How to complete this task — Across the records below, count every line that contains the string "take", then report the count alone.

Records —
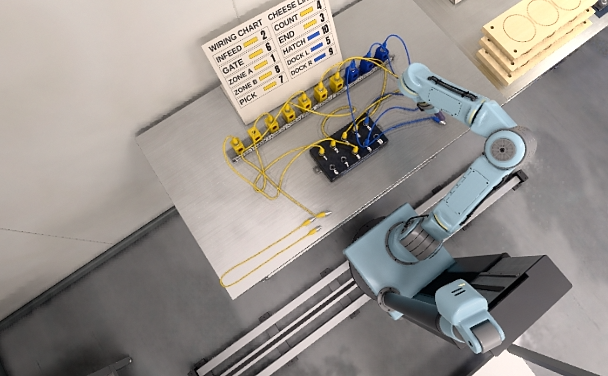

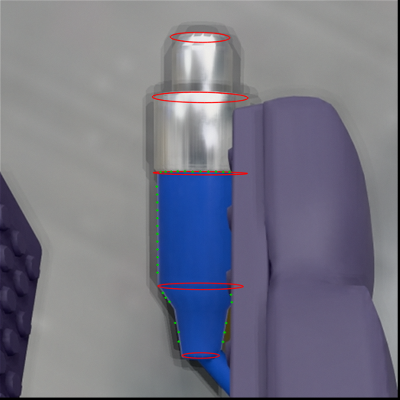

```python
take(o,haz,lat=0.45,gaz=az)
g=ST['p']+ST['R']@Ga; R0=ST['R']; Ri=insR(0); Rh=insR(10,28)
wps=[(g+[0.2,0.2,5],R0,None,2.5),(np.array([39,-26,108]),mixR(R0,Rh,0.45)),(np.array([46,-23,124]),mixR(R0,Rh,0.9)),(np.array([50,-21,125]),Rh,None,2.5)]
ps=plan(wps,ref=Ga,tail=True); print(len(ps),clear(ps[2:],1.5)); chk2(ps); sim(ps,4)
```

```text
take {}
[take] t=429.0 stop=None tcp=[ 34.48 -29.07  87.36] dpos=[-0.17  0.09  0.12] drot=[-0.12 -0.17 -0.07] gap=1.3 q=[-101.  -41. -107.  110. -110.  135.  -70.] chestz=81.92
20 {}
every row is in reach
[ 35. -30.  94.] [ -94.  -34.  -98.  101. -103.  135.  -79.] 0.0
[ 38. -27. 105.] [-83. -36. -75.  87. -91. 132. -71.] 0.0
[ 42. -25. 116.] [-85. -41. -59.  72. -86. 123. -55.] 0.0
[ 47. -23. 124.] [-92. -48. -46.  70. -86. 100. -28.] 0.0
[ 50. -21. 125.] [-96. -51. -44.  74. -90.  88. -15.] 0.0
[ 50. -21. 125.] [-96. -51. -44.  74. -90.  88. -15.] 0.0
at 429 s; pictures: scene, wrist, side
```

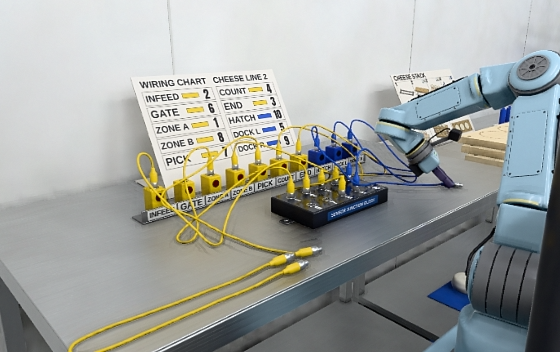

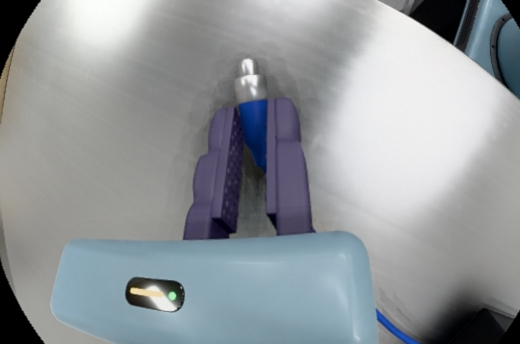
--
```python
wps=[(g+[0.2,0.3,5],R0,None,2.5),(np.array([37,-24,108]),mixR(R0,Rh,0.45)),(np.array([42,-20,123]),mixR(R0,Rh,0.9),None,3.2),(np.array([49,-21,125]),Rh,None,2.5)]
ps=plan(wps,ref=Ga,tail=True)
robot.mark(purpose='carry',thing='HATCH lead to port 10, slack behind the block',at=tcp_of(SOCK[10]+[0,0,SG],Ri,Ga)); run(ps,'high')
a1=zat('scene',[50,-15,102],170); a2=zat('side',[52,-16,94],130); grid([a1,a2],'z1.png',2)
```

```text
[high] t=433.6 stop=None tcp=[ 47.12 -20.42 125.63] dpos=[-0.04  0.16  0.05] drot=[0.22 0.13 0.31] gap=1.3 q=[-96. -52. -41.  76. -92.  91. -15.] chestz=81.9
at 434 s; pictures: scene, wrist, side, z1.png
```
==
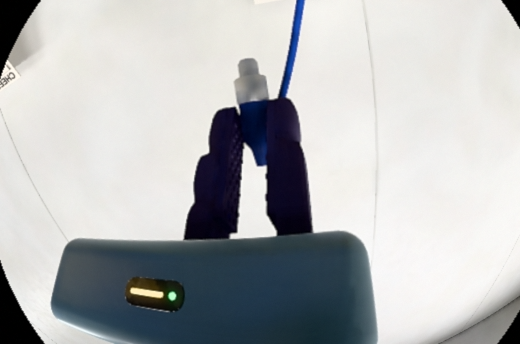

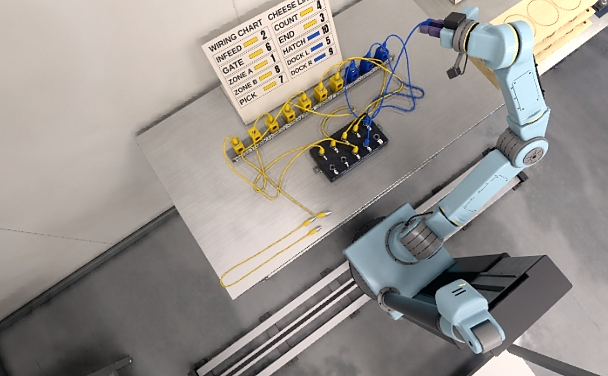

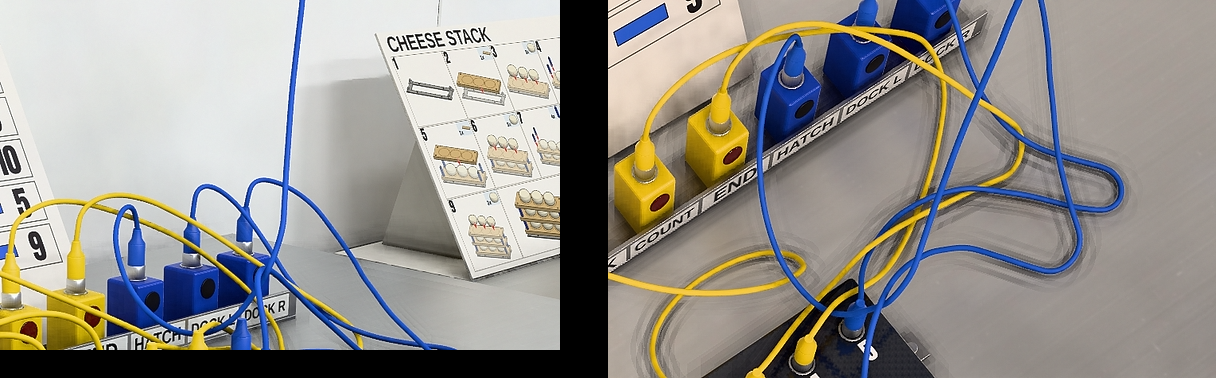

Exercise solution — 3